Private Equity and Hedge Funds Survived the 2008 Crisis. Now They’re Making a Killing Off COVID-19.

Megan Tobias Neely

The COVID-19 crisis has been a case study in the destructiveness of predatory financial institutions like private equity and hedge funds. From private-equity-owned hospitals that cut staff to the bone to the growing investor interest in disaster-driven industries like insurance, the pandemic has been a gold mine for some of the finance industry's most rapacious and socially useless segments.

In this photo illustration the Blackstone Group logo is seen

The logo of private equity firm Blackstone. (Photo Illustration by Rafael Henrique / SOPA Images / LightRocket via Getty Images)

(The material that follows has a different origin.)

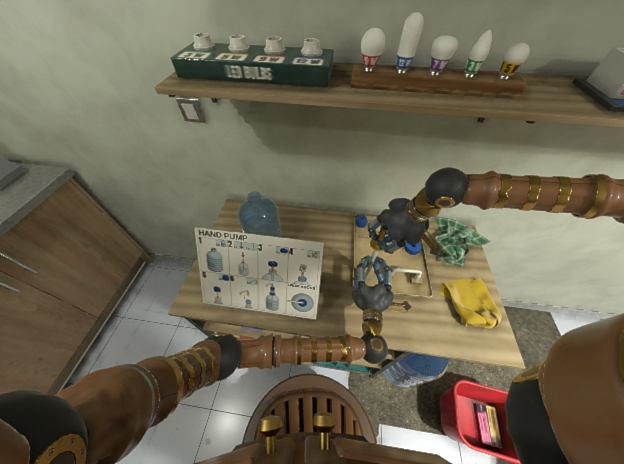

Throughout the coronavirus crisis, notice of rising economic inequality has hardly been restricted to the pages of Jacobin and other radical outlets: NBC has shown concern about runaway wealth amid spiking poverty, while CBS has given airtime to outrage over the swelling fortunes of the world’s billionaires. But while everyone understands that the pandemic is widening the gap between the rich and the rest, the mechanisms by which the rich get richer remain both difficult for the public to understand and shrouded in secrecy.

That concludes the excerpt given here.